The impact of stellar feedback on the density and velocity structure of the interstellar medium

TL;DR

This study uses high-resolution simulations to demonstrate that stellar feedback significantly influences the density and velocity structures of neutral hydrogen in disc galaxies, matching observations and indicating feedback-driven turbulence across scales.

Contribution

The paper provides the first detailed comparison of simulated HI structures with observations, highlighting the role of stellar feedback in shaping interstellar turbulence across galaxy scales.

Findings

Feedback-regulated galaxies exhibit turbulence consistent with super-sonic scaling.

Simulations match observed HI power spectra from THINGS survey.

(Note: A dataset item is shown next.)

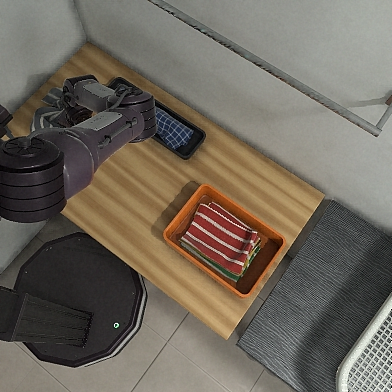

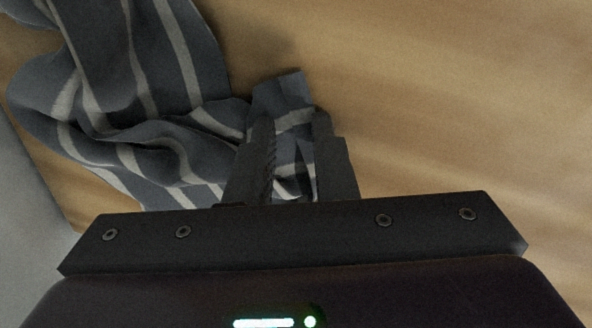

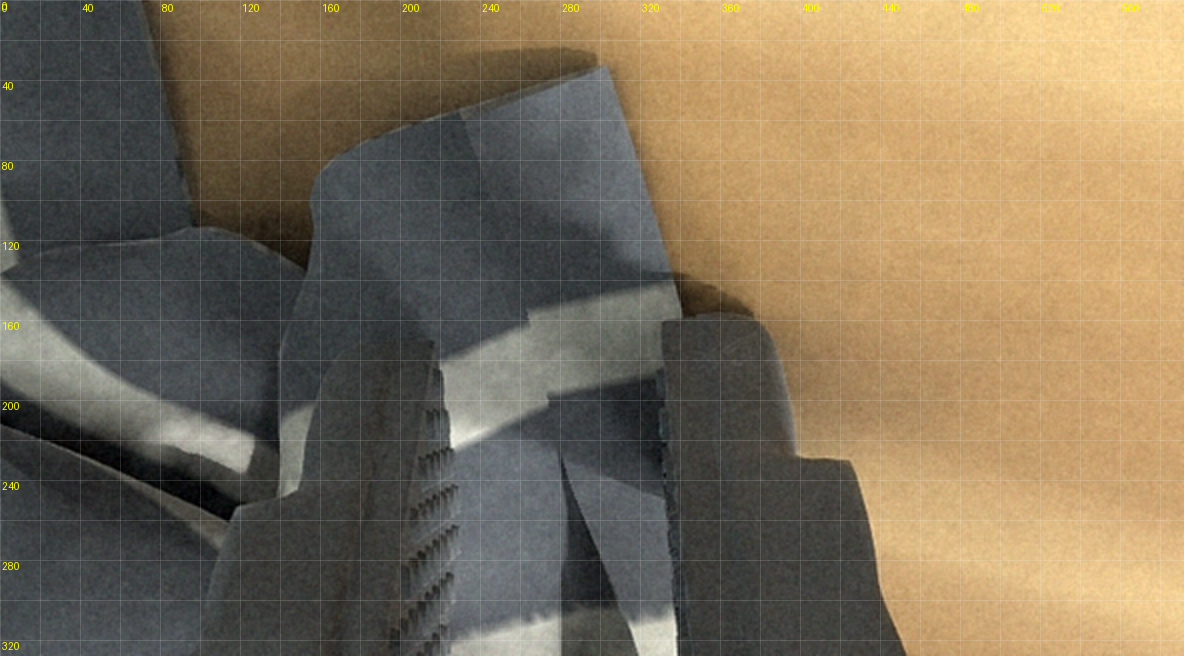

Stellar feedback impacts gas structure from small to large scales.

Abstract

We study the impact of stellar feedback in shaping the density and velocity structure of neutral hydrogen (HI) in disc galaxies. For our analysis, we carry out $\sim 4.6$pc resolution $N$-body+adaptive mesh refinement (AMR) hydrodynamic simulations of isolated galaxies, set up to mimic a Milky Way (MW), and a Large and Small Magellanic Cloud (LMC, SMC). We quantify the density and velocity structure of the interstellar medium using power spectra and compare the simulated galaxies to observed HI in local spiral galaxies from THINGS (The HI Nearby Galaxy Survey). Our models with stellar feedback give an excellent match to the observed THINGS HI density power spectra. We find that kinetic energy power spectra in feedback regulated galaxies, regardless of galaxy mass and size, show scalings in excellent agreement with super-sonic turbulence ($E(k)\propto k^{-2}$) on scales below the thickness of the HI layer. We show that feedback influences the gas density field, and drives gas turbulence, up to large (kpc) scales. This is in stark contrast to density fields generated by large scale gravity-only driven turbulence. We conclude that the neutral gas content of galaxies carries signatures of stellar feedback on all scales.